What Is
SEO You have a website. You want
to bring visitors to it. There are two methods to do this: advertising and search
engine optimization (SEO). Ideally you will combine these methods to make your
website a success. Advertising includes old fashioned tv, radio, and print ads
as well as options such as placing an ad in the yellow pages or participating
in an online advertising program. Search engine optimization is the practice of
designing and advertising your website in such a way as to help end-users find
your website when they search for topics related to your website. Having your
website optimized for search engines not only brings you relevant traffic but
it also helps end-users find what they are looking for with less effort. For these
reasons every website should be search engine optimized. There are a lot
of gimmicks when it comes to search engine optimization. SEO companies exist to
help you optimize your website but it can be difficult to separate the con-artists
from the real consultants.

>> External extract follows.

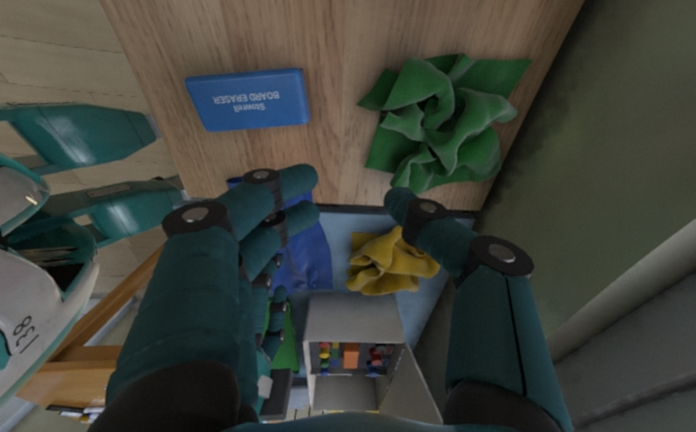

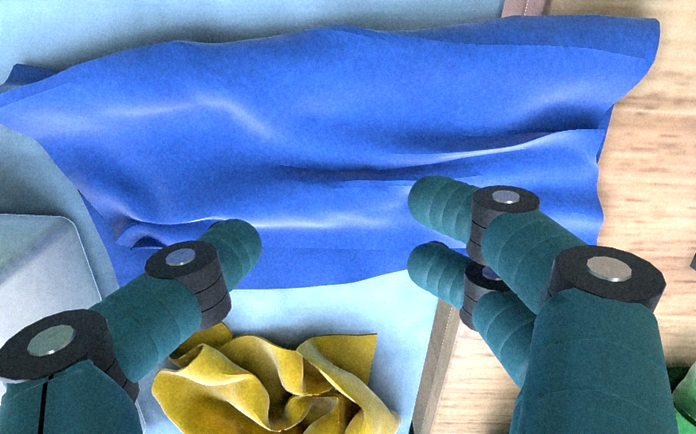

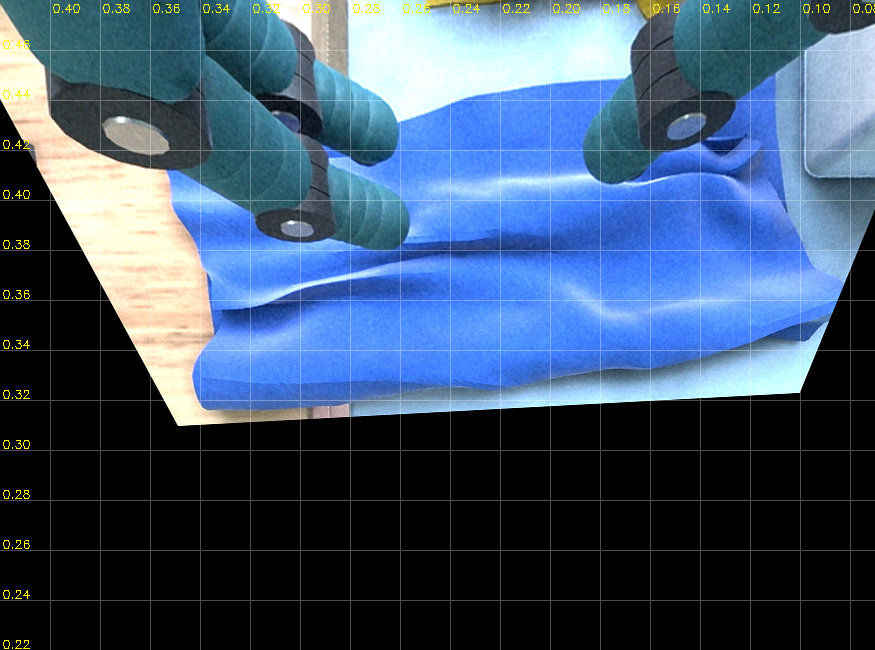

Some practices can have great short-term results while
having horrible long-term results. It's important to avoid these types of tactics
as they can ruin your website and your business. Here we'll describe the tactics
that will really work. They are simple but powerful. Tricks and gimmicks you can
do without. Ethical and tasteful behavior will give you the best results. SEO
can be a 30-minute job or a permanent activity. Sometimes it is enough to do some
generic SEO in order to get high in search engines – for instance, if you
are a leader for rare keywords, then you do not have a lot to do in order to get
decent placement. But in most cases, if you really want to be at the top, you
need to pay special attention to SEO and devote significant amounts of time and
effort to it. Even if you plan to do some basic SEO, it is essential that you
understand how search engines work and which items are most important in SEO.
How Search Engines WorkThe
first basic truth you need to learn about SEO is that search engines are not humans.

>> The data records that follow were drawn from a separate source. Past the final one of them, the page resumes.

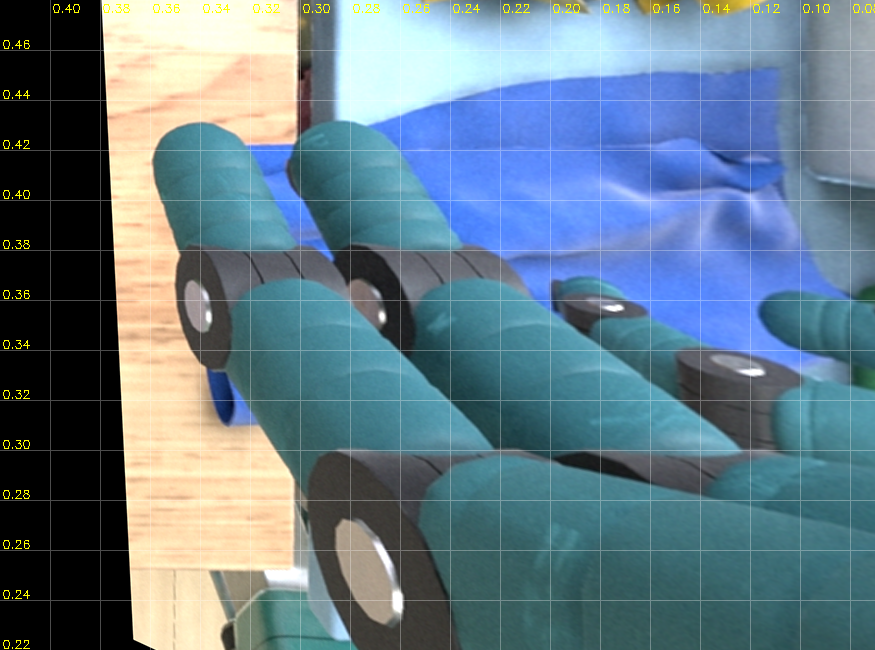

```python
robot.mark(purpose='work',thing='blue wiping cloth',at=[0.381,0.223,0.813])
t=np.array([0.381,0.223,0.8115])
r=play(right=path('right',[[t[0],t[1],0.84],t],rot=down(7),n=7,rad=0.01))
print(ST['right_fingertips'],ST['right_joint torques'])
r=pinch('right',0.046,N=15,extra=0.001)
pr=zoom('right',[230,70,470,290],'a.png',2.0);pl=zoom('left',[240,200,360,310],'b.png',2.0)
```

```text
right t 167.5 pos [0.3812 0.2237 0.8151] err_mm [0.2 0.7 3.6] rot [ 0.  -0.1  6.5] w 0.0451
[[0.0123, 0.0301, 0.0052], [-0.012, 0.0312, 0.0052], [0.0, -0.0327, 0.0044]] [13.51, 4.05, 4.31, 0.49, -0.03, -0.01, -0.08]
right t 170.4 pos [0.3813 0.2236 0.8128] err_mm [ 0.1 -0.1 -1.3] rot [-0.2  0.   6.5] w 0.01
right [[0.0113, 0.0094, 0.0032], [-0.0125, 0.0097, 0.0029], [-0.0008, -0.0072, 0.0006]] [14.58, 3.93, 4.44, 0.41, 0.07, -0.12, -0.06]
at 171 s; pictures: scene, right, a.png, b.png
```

Search engines are text-driven. Search engines crawl the Web, looking at particular
site items (mainly text) to get an idea what a site is about. This brief explanation
is not the most precise because as we will see next, search engines perform several
activities in order to deliver search results – crawling, indexing,
processing, calculating relevancy, and retrieving. First,
search engines crawl the Web to see what is there. This task is performed
by e piece of software, called a crawler or a spider (or Googlebot,
as is the case with Google). Spiders follow links from one page to another and
index everything they find on their way. It is impossible for a spider to visit
a site daily just to see if a new page has appeared or if an existing page has
been modified. Sometimes crawlers will not visit your site for a month or two. What
you can do is to check what a crawler sees from your site. As already mentioned,
crawlers are not humans and they do not see images, Flash movies, JavaScript,
frames, password-protected pages and directories, so if you have tons of these
on your site, you'd better run the Spider Simulator below to see if these
goodies are viewable by the spider. If they are not viewable, they will not be
spidered, not indexed, not processed, etc. - in a word they will be non-existent
for search engines.
After
a page is crawled, the next step is to index its content. The indexed page
is stored in a giant database, from where it can later be retrieved. Essentially,
the process of indexing is identifying the words and expressions that best describe
the page and assigning the page to particular keywords.If your pages are optimized,
it will be easier for them to classify your pages correctly and for you –
to get higher rankings. When a search request comes, it compares the search
string in the search request with the indexed pages in the database. Since it
is likely that more than one pages contains the search string, the search engine
starts calculating the relevancy of each of the pages in its index to the
search string. There are various algorithms to calculate relevancy. Each
of these algorithms has different relative weights for common factors like keyword
density, links, or metatags. That is why different search engines give different
search results pages for the same search string. What is more, it is a known fact
that all major search engines, like Yahoo!, Google, MSN, etc. periodically change
their algorithms and if you want to keep at the top, you also need to adapt your
pages to the latest changes. The last step in search engines' activity
is retrieving the results. Basically, it is nothing more than simply displaying
them in the browser – i.e. the endless pages of search results that are
sorted from the most relevant to the least relevant sites. There are many
examples of the differences between search engines. For instance, for Yahoo! and
MSN, on-page keyword factors are of primary importance, while for Google links
are very, very important. Also, for Google sites are like wine – the older,
the better, while Yahoo! generally has no expressed preference towards sites and
domains with tradition (i.e. older ones). Thus you might need more time till your
site gets mature to be admitted to the top in Google, than in Yahoo!.